Several ice-bound days in a house playing referee among three warring parties is mind-numbingly exhausting.
Nobody likes the referee, I'm finding. And it's not that I want my kids to like me. I'm not that mom. I would, however, like not to be "on duty" all the time. Even real referees are only on the job for up to an hour of play. At least their game ends.
My game? It starts two minutes after Danny and Fiona greet each other in the morning and doesn't end until after they go to bed. And even then, we get the occasional skirmish. One night this week I heard a scuffle upstairs and looked up to find Fiona lying on her stomach with Danny on her back. She was a little upset. Understandably so.
"She got out [of her room]," he said. Thanks, Sheriff Dan.
Even the baby has figured out that if he screams like he's being stabbed when one of them takes his toy, he'll get my attention. And someone will get in trouble. Smart kid. He even smirks when I'm berating.
|A truce, for now.|
The problem? Danny had "traded" leap pads with Fiona.
"Danny, did you just take hers and give her yours?"
"That's not trading, that's taking. Give it back."

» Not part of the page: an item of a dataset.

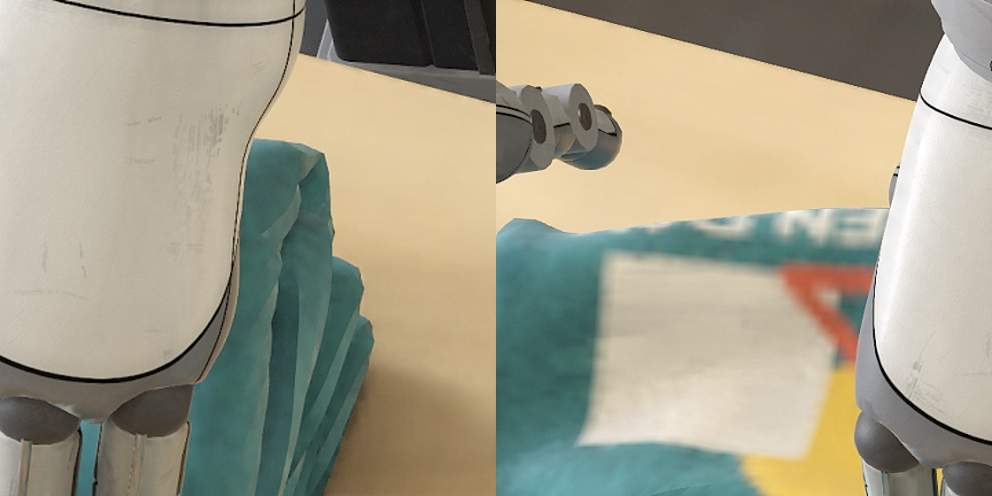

"OH!" And off he stomps. Fiona plays with the leap pad for two more seconds and then leaves.
|Fiona the doll slayer|
Some days I'm tempted to let the two of them work it out, even if it comes to blows occasionally. And I've heard that some moms do that. Is 2 and 4 years old too early to start this policy? I'm tired already. As I listen in on their "solutions," it's clear that the 2 year old is getting the short end of the stick because a.) Danny does not rule with fairness. and b.) she can't talk well or rationally enough to defend herself.

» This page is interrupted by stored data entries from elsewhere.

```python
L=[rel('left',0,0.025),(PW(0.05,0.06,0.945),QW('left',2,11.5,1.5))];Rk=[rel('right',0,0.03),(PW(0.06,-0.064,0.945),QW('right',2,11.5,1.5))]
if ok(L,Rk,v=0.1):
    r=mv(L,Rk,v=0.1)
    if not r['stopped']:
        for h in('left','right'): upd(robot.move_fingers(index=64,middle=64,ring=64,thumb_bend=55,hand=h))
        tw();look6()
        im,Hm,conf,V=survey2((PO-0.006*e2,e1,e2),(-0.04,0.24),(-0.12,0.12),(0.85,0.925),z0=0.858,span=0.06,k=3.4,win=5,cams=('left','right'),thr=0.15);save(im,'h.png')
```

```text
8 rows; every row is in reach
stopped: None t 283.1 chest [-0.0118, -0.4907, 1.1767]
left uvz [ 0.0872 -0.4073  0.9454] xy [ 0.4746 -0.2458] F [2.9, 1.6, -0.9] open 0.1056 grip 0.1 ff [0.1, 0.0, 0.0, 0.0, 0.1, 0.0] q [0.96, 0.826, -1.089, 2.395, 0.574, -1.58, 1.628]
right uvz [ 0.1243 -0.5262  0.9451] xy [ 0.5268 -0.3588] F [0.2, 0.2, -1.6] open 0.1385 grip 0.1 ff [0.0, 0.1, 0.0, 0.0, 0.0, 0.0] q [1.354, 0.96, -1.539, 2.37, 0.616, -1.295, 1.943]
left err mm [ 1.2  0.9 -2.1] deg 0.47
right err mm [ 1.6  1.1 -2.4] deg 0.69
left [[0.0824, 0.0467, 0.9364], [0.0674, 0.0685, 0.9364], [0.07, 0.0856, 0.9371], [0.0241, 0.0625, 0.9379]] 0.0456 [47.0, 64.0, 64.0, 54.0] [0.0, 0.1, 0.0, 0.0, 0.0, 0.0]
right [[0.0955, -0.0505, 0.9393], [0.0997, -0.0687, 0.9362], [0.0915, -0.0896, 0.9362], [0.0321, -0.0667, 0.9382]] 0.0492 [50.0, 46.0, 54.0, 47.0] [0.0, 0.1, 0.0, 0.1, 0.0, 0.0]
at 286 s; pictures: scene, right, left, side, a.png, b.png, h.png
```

So I intervene. About a thousand times a day, it seems. By the end of the day, I feel like I've had not one positive interaction with them. And I'm often hoarse from yelling. I spend the day sorting out property rights, breaking up romper room brawls and explaining the nuances of interpersonal relationships. For instance, it needs to be explained that rushing to grab a toy your sister is going for is the same as taking that toy from her. Or a toy trade needs to be a mutual decision. Or taking the bigger piece because you are "bigger" is not necessarily fair. Or you can't make decisions for your sister; she'll decide what she wants to eat or play with herself (he's a bossy first born). Or people don't respond well to a demanding tone and loud voice, even if you say please. Or coughing on someone in retaliation is rather aggressive, especially if you have a cold.

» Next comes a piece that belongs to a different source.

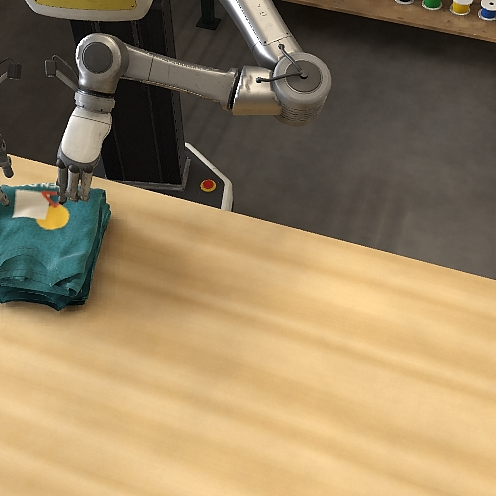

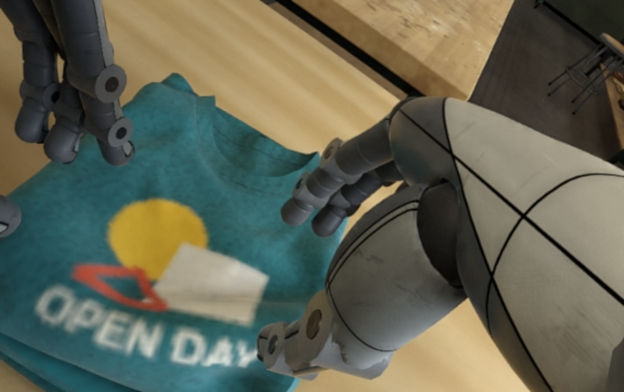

I'm a big fan of natural consequences up to a point. If a kid is going to behave a certain way, he's going to learn better from his peers what is acceptable and what is not than from the authorities. And there's a good chance he'll respect that verdict more than he will an authority imposing an arbitrary sentence.
Sometimes when Danny is provoking Fiona and she retaliates, I don't feel like punishing her too severely. I feel like telling Danny to just stop bugging her. But, really, a bite or swat or shove is only a natural consequence when dealing with people who are mentally off or anyone under the age of three apparently. The challenge is getting them to understand and remember in the heat of their little battles that biting, swatting and shoving are considered a bit anti-social by most of us.
Some days, though, I wish that I had a whistle.